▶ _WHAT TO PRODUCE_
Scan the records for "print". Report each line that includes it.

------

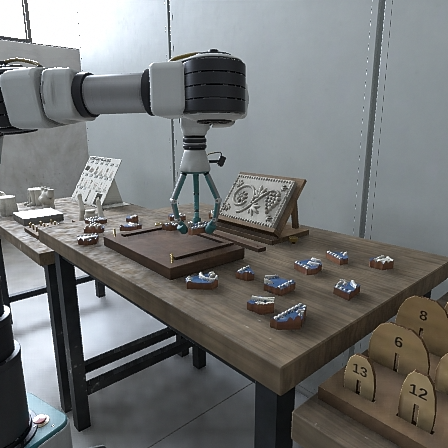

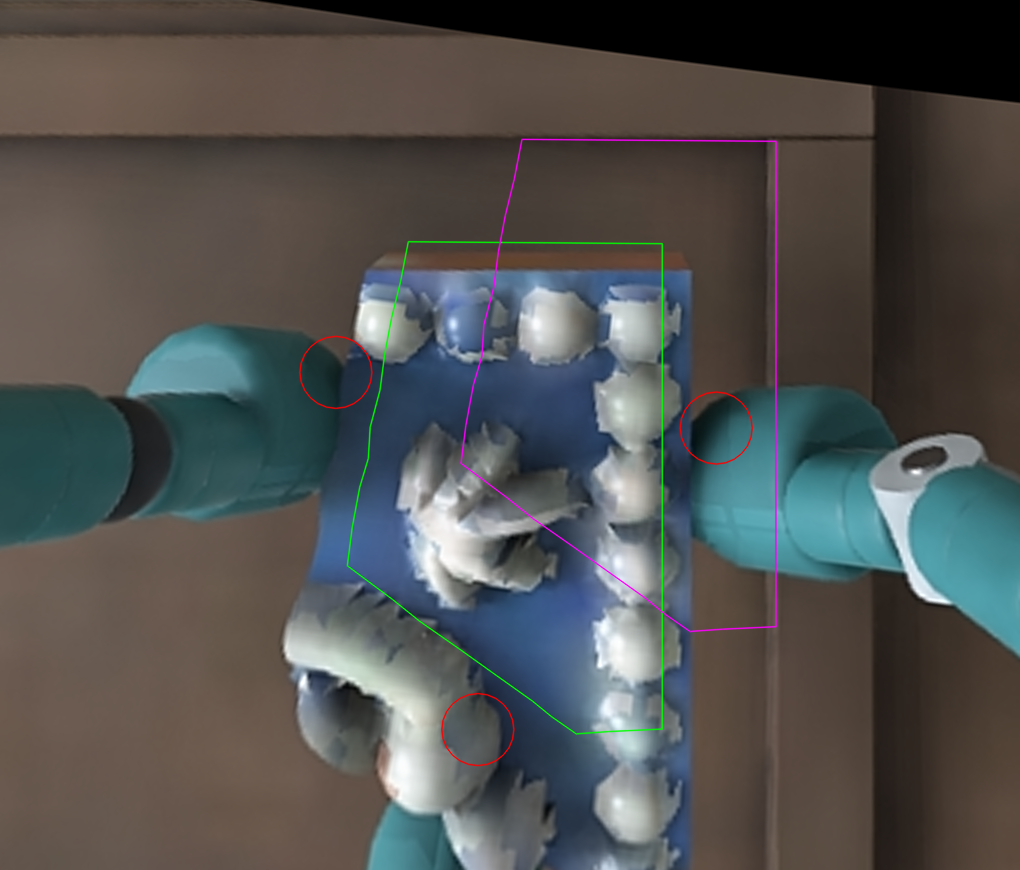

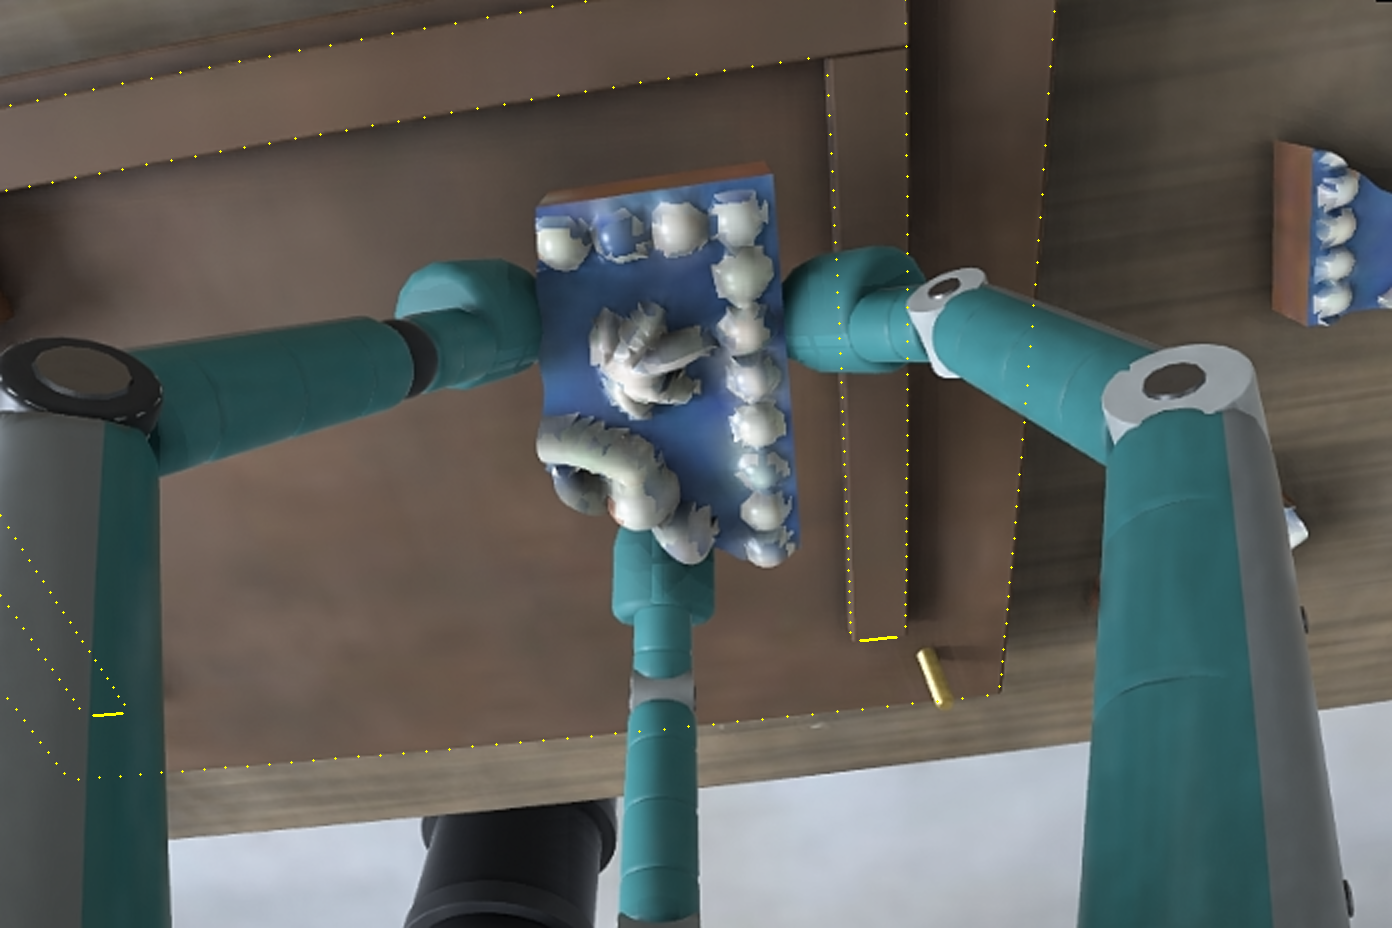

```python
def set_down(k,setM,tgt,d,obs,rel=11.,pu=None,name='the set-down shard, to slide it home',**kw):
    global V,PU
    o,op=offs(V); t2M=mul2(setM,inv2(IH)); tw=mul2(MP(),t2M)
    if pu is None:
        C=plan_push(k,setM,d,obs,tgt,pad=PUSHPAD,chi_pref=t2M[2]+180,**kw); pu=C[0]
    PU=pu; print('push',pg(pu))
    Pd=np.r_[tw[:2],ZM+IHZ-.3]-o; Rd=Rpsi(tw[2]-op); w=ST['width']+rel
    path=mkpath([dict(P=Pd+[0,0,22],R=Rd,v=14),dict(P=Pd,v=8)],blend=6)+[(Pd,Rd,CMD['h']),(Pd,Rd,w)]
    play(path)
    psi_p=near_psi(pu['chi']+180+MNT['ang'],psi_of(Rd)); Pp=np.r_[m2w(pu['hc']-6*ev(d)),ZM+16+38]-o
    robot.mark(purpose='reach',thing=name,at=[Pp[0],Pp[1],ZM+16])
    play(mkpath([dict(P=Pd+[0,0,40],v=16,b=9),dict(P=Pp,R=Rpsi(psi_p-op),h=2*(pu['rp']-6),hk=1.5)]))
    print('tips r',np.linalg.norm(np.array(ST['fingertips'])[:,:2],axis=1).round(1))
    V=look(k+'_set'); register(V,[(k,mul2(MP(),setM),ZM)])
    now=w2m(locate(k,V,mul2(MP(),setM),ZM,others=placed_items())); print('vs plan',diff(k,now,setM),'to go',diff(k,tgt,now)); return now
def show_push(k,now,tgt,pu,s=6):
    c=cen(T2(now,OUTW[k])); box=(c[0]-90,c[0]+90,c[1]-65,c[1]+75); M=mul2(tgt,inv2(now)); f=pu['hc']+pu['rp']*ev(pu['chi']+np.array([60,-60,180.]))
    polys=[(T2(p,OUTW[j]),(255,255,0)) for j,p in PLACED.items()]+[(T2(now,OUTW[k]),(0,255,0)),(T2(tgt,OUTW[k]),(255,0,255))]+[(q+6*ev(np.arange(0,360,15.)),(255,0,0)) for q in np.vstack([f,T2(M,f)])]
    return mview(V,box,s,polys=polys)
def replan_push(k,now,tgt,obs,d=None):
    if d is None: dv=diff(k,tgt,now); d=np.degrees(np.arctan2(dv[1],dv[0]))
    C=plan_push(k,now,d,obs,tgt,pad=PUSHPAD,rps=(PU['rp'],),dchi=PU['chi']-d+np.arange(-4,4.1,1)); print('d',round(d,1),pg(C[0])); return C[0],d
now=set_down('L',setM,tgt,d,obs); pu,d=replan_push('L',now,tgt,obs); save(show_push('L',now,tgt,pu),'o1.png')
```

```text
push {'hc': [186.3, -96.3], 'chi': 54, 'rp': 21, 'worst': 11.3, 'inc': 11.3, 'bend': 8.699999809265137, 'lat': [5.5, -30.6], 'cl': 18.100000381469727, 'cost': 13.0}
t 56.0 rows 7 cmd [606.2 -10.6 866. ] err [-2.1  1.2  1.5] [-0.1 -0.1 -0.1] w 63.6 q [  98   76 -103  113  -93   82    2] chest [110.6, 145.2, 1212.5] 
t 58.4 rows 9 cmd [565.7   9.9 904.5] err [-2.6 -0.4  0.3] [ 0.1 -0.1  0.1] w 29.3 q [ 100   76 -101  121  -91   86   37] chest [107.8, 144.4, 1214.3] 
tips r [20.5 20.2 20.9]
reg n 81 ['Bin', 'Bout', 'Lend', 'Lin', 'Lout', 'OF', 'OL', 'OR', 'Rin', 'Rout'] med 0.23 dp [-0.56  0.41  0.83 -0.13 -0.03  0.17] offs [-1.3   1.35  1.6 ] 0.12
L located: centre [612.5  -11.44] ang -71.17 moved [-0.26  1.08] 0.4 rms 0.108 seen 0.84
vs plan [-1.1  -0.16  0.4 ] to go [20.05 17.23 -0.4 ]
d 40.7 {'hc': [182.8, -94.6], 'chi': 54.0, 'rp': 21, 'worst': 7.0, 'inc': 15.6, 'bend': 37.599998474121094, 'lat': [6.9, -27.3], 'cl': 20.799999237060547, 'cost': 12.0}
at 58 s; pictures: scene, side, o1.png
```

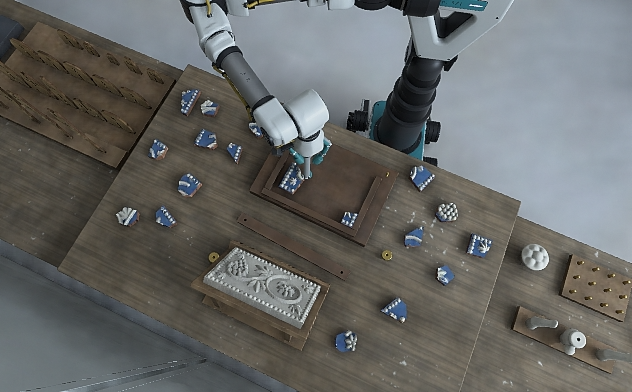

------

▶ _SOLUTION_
    PU=pu; print('push',pg(pu))
    print('tips r',np.linalg.norm(np.array(ST['fingertips'])[:,:2],axis=1).round(1))
    now=w2m(locate(k,V,mul2(MP(),setM),ZM,others=placed_items())); print('vs plan',diff(k,now,setM),'to go',diff(k,tgt,now)); return now
    C=plan_push(k,now,d,obs,tgt,pad=PUSHPAD,rps=(PU['rp'],),dchi=PU['chi']-d+np.arange(-4,4.1,1)); print('d',round(d,1),pg(C[0])); return C[0],d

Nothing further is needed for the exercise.